IranJurisprudence

Banques iraniennes sur liste noire. L’Ue sanctionnée

(BRUXELLES2) Une nouvelle banque iranienne vient d’être blanchie par le Tribunal de Première instance de l’Union européenne (TPIUE). Les juges ont estimé, que l’inscription de la banque Mellat sur la liste noire européenne n’était ni motivée ni justifiée (arrêt du 29 janvier 2013, T-496/10, télécharger). Un arrêt particulièrement sévère qui pourrait rendre plus difficile dorénavant l’établissement de sanctions à l’encontre de l’Iran et entraîner un recours de la part des entités européennes qui étaient à l’origine de la décision (Conseil et Commission). D’autant qu’il s’inscrit dans une suite. Le tribunal avait déjà annulé partiellement certaines mesures prises à l’encontre d’une autre banque iranienne, la Sina Bank, estimant notamment la motivation des faits reprochés « insuffisante » (arrêt du 11 décembre 2012, T-15/11, télécharger).

Les faits

La Banque Mellat – banque d’Etat – avait été inscrite, en juillet 2010, sur liste noire avec, à la clé, le “gels de fonds et des ressources économiques” sur le territoire de l’Union européenne. Le motif invoqué par les Européens à l’encontre de la banque était multiple :

  1. comportement qui soutient et facilite les programmes nucléaires et de missiles balistiques de l’Iran“.
  2. fournit des services bancaires à des entités figurant sur les listes des Nations unies et de l’UE, à des entités agissant pour le compte ou sur les instructions de celles-ci ou à des entités détenues ou contrôlées par elles”.
    Selon les services européens, la banque fournit ainsi des services à l’AEOI (Organisation iranienne de l’énergie atomique), à Novin Energy Company. Elle « gère les comptes des hauts responsables de l’Organisation des industries aérospatiales et d’un responsable des achats iranien ». Elle aurait aussi effectué un “mouvement de millions de dollars pour le programme nucléaire iranien depuis au moins 2003″.
  3. “société mère de la banque First East Export (FEE) désignée dans la résolution 1929” du Conseil de sécurité des Nations-Unies (qui établit la liste des sanctions).

Le Tribunal donne raison à la banque sur plusieurs points

Motivation défaillante

Le Conseil a « violé l’obligation de motivation ainsi que l’obligation de communiquer à la (Banque), les éléments retenus à sa charge » sur plusieurs points de sa décision. Ce faisant il a également « violé les droits de la défense »Plusieurs ds faits reprochés sont « excessivement vagues ». Parler de « comportement » (1er fait), sans préciser ce qui est reproché, ou parler « d’entités concernées » (2e fait), sans les nommer, n’est pas suffisant pour justifier la décision.

Cette insuffisance de précision marque aussi d’autres aspects de la décision : les « hauts responsables » ne sont pas non plus « identifiés ». Quant au mouvement de plusieurs millions, il n’y a « aucune précision sur les entités et transactions concernées ». De fait pour le tribunal, il n’y a que les cas où une entité (AEOI, Novin, FEE) est nommément précisée que l’obligation de motivation est remplie. Mais là, les juges ont d’autres reproches à faire…

Absence d’accès aux documents

Le Conseil avait communiqué une proposition d’adaptation des mesures (qui n’ajoutait rien de vraiment nouveau aux précédentes) très tardivement, justifiant ce retard par l’obligation de recueillir « l’accord de l’État membre dont elle émanait ». Un argument fallacieux selon les juges. Le Conseil est « tenu de s’assurer, avant l’adoption des mesures, que les éléments en question peuvent être communiqués à l’entité concernée en temps utile afin que celle-ci puisse faire valoir utilement son point de vue ».

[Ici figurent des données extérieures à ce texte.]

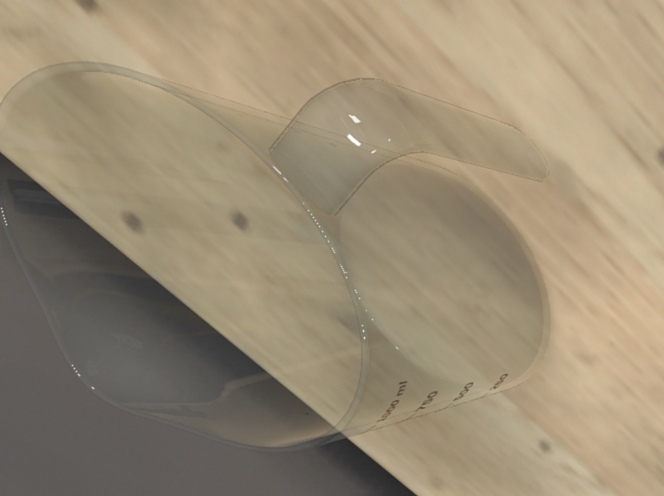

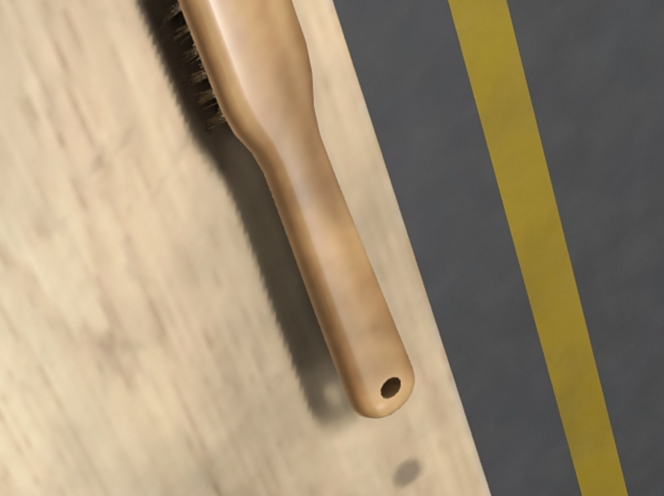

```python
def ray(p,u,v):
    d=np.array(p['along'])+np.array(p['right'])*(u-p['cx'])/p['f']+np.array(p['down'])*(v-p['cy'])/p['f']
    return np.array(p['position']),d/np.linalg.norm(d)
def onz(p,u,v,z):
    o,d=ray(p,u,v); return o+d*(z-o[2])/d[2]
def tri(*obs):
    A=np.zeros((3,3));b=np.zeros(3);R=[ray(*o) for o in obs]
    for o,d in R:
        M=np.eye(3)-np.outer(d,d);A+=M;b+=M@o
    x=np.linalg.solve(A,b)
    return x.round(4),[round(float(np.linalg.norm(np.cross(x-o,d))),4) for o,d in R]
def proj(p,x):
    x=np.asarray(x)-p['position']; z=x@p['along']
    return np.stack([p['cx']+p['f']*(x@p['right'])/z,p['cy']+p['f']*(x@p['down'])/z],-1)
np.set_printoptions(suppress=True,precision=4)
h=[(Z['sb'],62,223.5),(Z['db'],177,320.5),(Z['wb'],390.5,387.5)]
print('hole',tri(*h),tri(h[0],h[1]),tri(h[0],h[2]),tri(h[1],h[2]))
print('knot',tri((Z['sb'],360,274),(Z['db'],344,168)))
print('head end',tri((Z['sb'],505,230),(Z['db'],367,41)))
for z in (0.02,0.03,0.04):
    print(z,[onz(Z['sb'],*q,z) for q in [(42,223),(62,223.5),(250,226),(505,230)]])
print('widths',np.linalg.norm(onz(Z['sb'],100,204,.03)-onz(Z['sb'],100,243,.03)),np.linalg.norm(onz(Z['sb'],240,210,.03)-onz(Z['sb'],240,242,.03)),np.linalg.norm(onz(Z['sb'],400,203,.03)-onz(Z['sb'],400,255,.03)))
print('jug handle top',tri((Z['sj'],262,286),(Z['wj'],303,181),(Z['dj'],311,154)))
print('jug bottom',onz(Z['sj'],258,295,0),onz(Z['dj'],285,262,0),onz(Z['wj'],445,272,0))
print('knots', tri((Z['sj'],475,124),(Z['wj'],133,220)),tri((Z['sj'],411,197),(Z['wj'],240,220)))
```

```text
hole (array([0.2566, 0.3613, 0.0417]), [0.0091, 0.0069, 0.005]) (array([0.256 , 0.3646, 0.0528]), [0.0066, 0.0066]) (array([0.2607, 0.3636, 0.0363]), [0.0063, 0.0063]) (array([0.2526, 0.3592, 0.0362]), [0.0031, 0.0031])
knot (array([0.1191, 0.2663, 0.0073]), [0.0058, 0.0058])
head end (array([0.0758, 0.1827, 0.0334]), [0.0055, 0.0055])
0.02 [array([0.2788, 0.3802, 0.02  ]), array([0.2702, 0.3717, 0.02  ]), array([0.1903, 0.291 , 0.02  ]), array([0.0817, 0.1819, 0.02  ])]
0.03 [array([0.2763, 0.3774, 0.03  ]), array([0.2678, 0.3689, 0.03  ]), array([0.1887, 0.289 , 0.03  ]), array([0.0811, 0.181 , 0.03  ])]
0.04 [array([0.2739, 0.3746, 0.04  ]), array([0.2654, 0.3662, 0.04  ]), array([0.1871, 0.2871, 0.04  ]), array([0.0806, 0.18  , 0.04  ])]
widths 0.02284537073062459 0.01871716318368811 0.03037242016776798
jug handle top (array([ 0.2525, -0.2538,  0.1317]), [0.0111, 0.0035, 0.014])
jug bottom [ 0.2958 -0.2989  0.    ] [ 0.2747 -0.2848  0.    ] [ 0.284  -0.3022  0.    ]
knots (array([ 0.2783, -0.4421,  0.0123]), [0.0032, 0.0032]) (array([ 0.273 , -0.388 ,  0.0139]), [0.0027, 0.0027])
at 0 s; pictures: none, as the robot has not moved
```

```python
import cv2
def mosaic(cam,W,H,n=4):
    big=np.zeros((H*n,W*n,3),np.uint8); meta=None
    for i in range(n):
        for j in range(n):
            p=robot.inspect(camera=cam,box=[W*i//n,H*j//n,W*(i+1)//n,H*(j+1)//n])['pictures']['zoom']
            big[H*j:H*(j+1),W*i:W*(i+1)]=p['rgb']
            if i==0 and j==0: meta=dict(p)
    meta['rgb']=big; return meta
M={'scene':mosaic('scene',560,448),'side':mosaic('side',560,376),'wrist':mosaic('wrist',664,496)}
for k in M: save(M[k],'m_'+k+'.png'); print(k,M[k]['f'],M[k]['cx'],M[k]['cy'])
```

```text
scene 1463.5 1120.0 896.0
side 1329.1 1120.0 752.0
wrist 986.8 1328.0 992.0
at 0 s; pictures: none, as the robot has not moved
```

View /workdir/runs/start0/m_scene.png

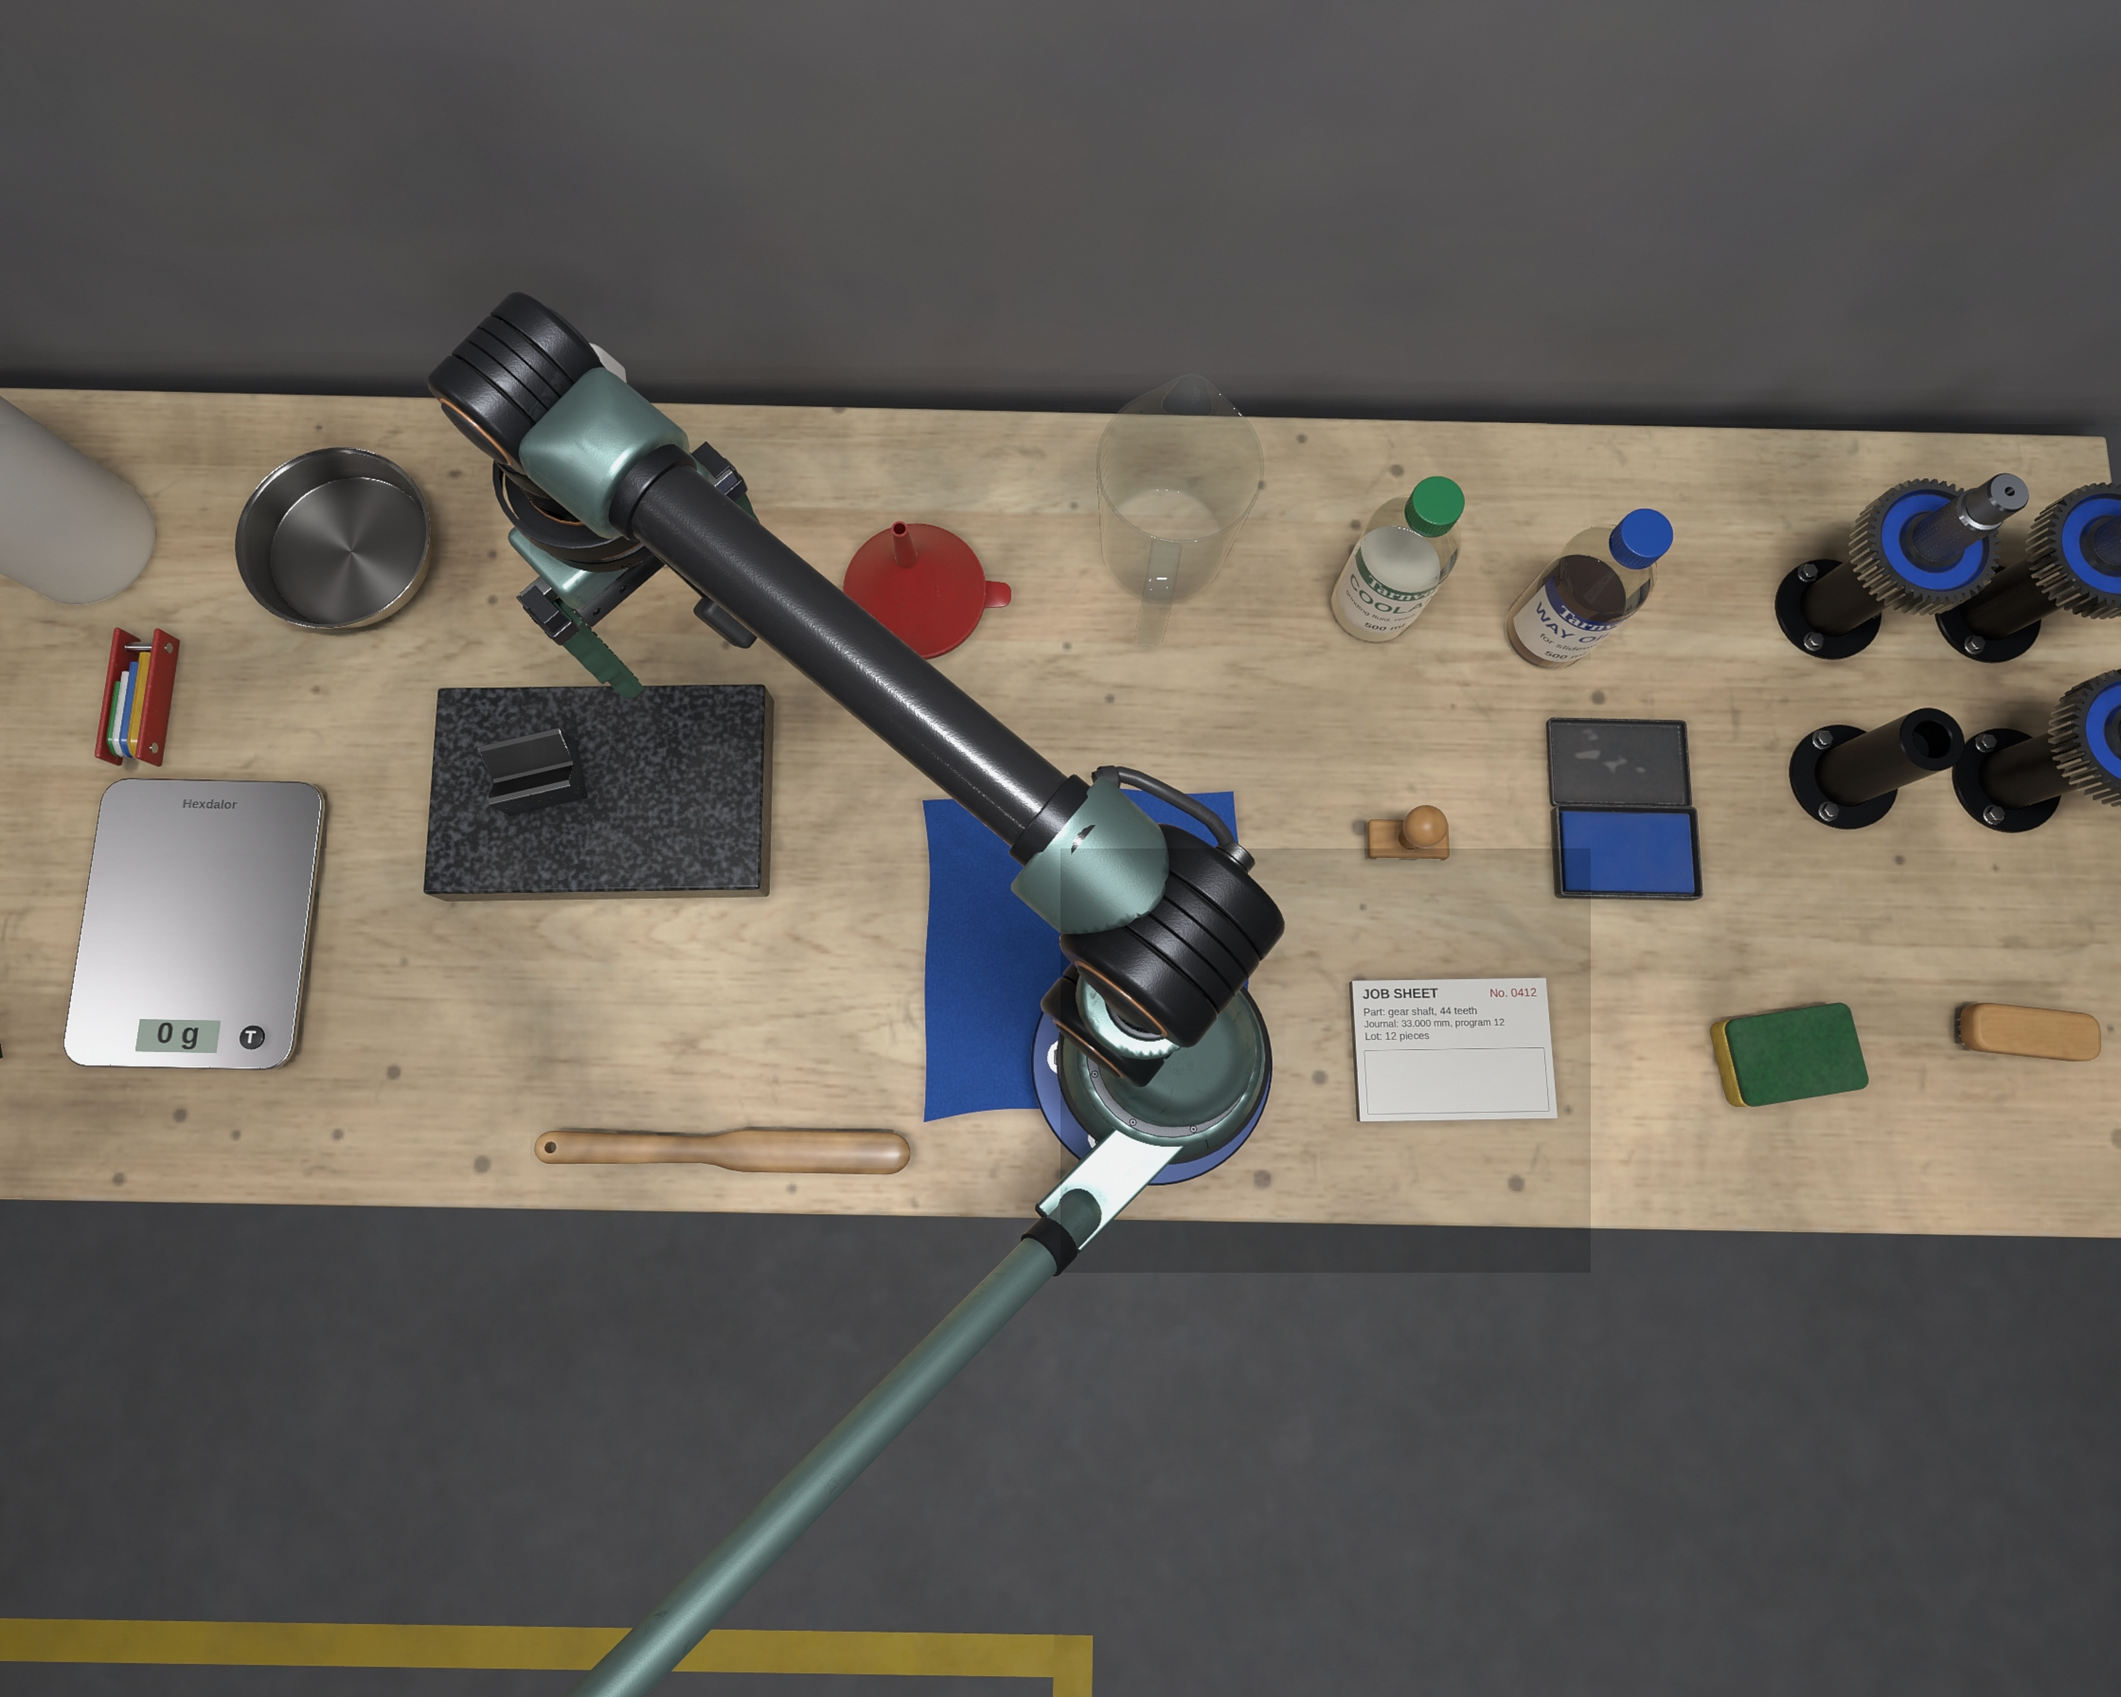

Copier-coller des mesures préconisées par les Etats membres

Les sanctions ne peuvent être juste un “copier-coller” des mesures préconisées par un Etat membre. Le Conseil est « tenu d’examiner la pertinence et le bien‑fondé des éléments d’information et de preuve qui lui sont soumis » par un État membre ou par le haut représentant de l’Union. En l’espèce, le tribunal estime qu’il y a faute. Il n’y a « aucun indice suggérant que le Conseil a vérifié la pertinence et le bien‑fondé des éléments ». Au contraire, même ! L’indication « erronée », que Mellat est une banque d’État,— « inexactitude non contestée par le Conseil » — « tend à établir qu’aucune vérification en ce sens n’a eu lieu ».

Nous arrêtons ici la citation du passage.